Validation of potential new apical and IMC proteins. (A) Table presenting the four candidates successfully tagged in the ERK7-mAID strain. (B) TGGT1_246040 localizes as discrete dots throughout the cytoplasm of nondividing and dividing parasites. Bars = 2 μm. (C) AC11 (TGGT1_266080) localizes only at the apical cap of mature cells and is affected by the disorganization of the apical pole in ERK7-depleted parasites. Bars = 2 μm. The graph presents the quantification of vacuoles with at least one parasite displaying abnormal AC11 staining. Around 200 vacuoles were counted for each of the three independent biological replicates. (D) IMC33 (TGGT1_282070) decorates the IMC of forming daughter cells.

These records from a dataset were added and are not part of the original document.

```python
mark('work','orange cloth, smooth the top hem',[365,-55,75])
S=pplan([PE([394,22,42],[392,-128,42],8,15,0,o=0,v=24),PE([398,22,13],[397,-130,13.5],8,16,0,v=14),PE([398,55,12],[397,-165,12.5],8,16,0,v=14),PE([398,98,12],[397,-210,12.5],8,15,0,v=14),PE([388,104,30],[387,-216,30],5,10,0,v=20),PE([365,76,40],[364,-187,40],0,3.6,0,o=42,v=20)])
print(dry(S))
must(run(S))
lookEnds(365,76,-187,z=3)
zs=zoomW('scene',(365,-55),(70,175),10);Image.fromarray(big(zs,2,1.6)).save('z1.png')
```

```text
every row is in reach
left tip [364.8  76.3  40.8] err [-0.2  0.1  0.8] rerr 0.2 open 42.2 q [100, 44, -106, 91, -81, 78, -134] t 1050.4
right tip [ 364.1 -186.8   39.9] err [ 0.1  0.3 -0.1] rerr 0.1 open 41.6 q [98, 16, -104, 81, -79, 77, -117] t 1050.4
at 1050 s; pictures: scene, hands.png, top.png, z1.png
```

It appears early during daughter cell biogenesis and seems to accumulate at the growing end of the daughter cells before their emergence. Bars = 2 μm. (E) IMC34 (TGGT1_212770) decorates the IMC of forming daughter cells only. The black arrowhead indicates nondividing parasites with no IMC34 signal, while the white arrowhead indicates dividing parasites displaying clear IMC34 staining. Bars = 2 μm.